BOOK REVIEW / A disease-ridden life: The Transformed Cell - Steven A Rosenberg and John M Barry: Chapmans, pounds 15.99

Marek Kohn
Tuesday 27 October 1992 00:02 GMT
Comments

STEVEN ROSENBERG made the discovery that determined the course of his career by inserting his hand underneath a man's ribcage and running it around the liver - gingerly, to avoid puncturing the rindless organ. To his astonishment, he found nothing. Nor did he find, anywhere in the abdomen, any trace of the aggressive cancer that should have killed the man 12 years before. It had just cleared up, like a cold.

The meaning of this revelation was that the immune system was capable of erasing cancer. The goal thus created was the development of techniques that would use immune mechanisms to destroy cancerous cells in ordinary patients, not just this fantastic exception. That was in 1968. The struggle continues.

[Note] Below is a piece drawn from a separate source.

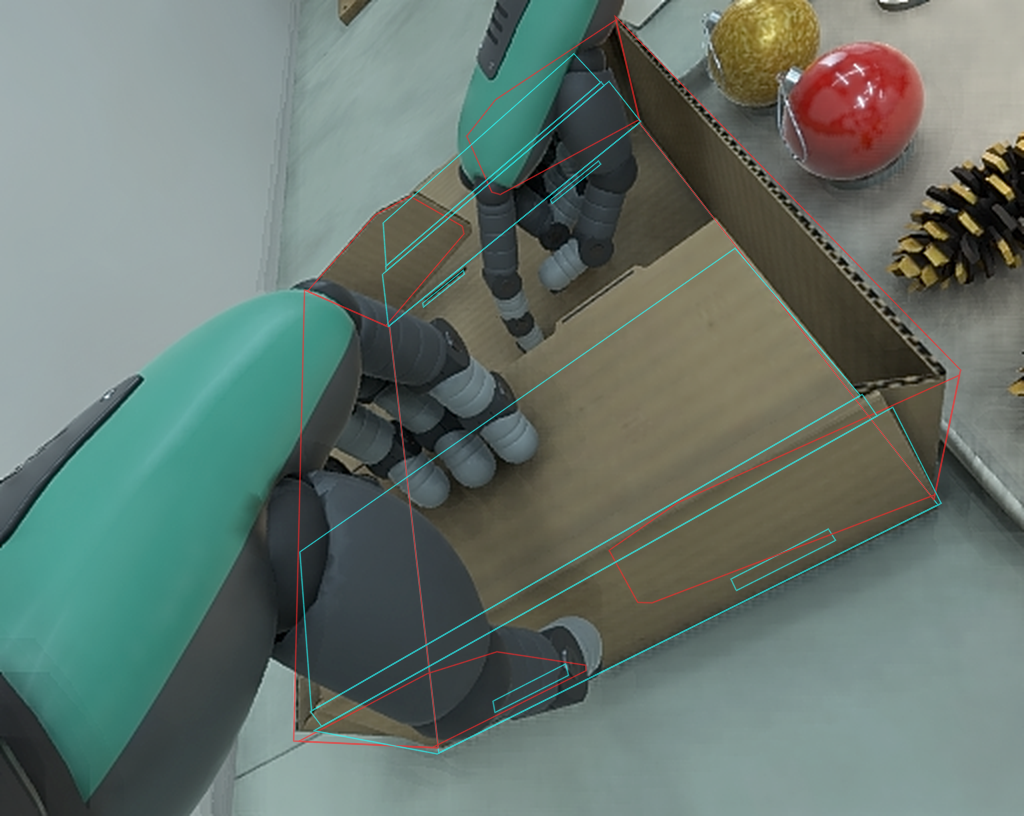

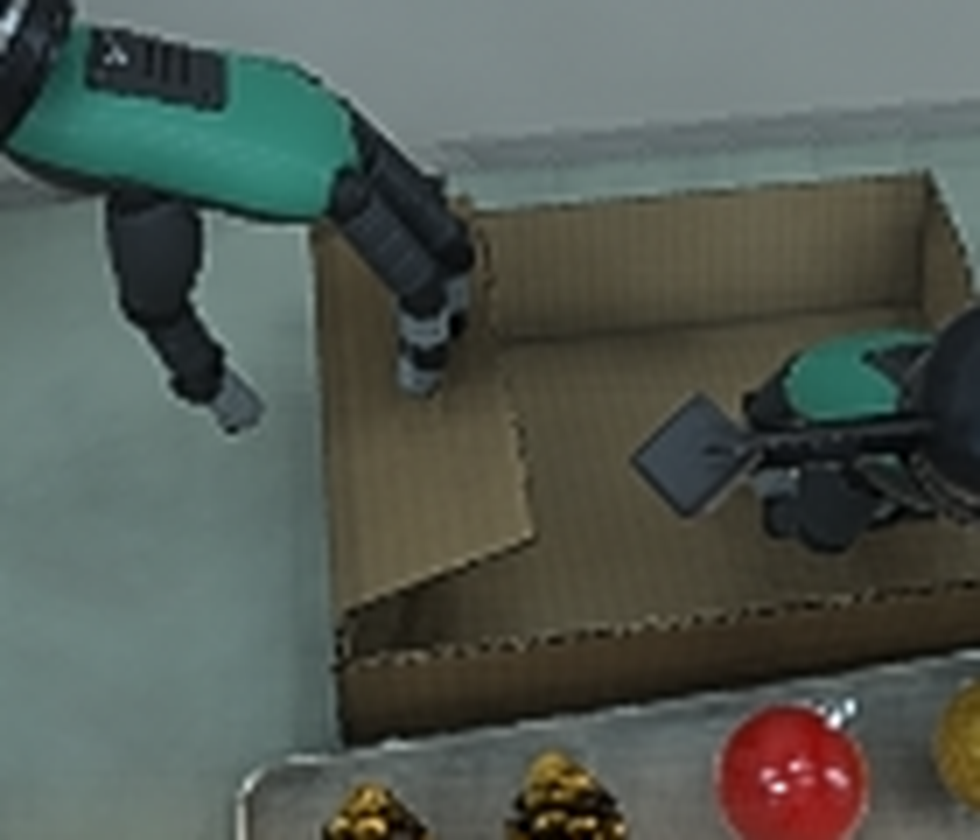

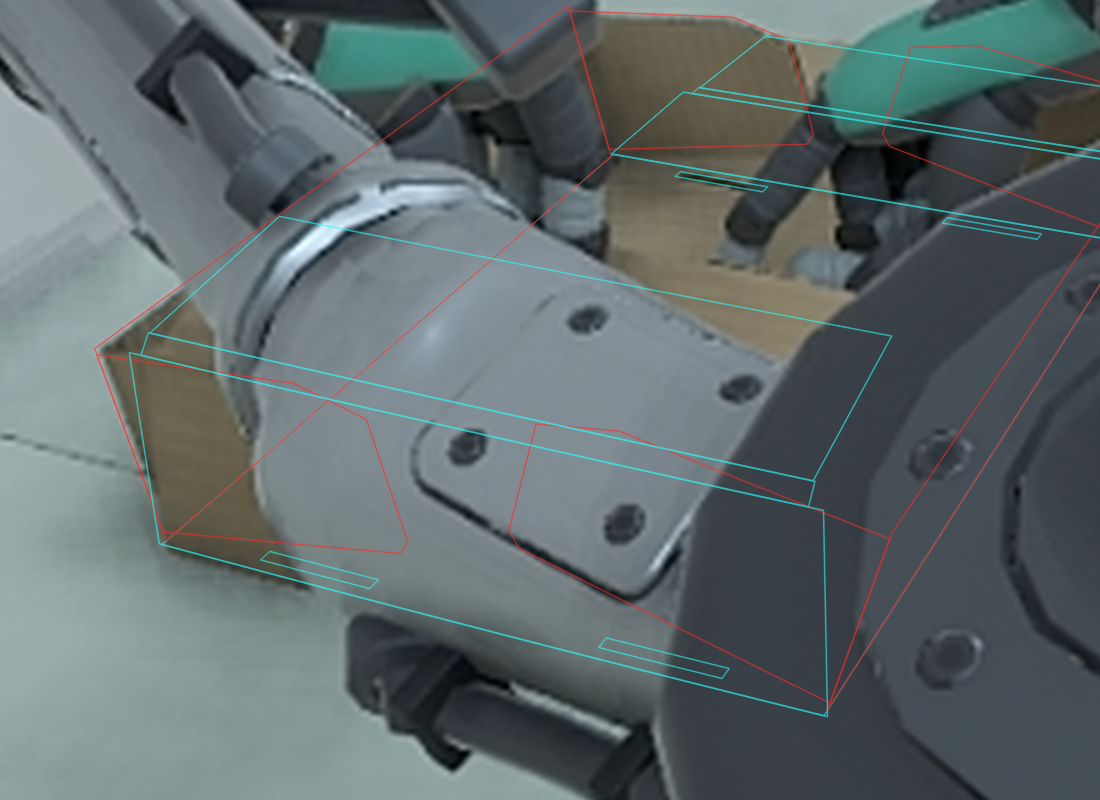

Rosenberg, now Chief of Surgery at the US National Cancer Institute, says that a scientist should learn to love failure. It is certainly a far more common means of acquiring knowledge than success. In his field, though, failure is not an intellectual abstraction. The torment in his story accumulates with each patient he loses; the dead far outnumber the living. Some of his treatments work at first, but the cancer recurs; some have an effect, but not enough. On occasion, the treatment itself has

killed: the scientific imperative to develop new knowledge may conflict with the Hippocratic injunction to do no harm. Immune therapy may be as heroic - that is, difficult to bear - as established ways of treating cancer.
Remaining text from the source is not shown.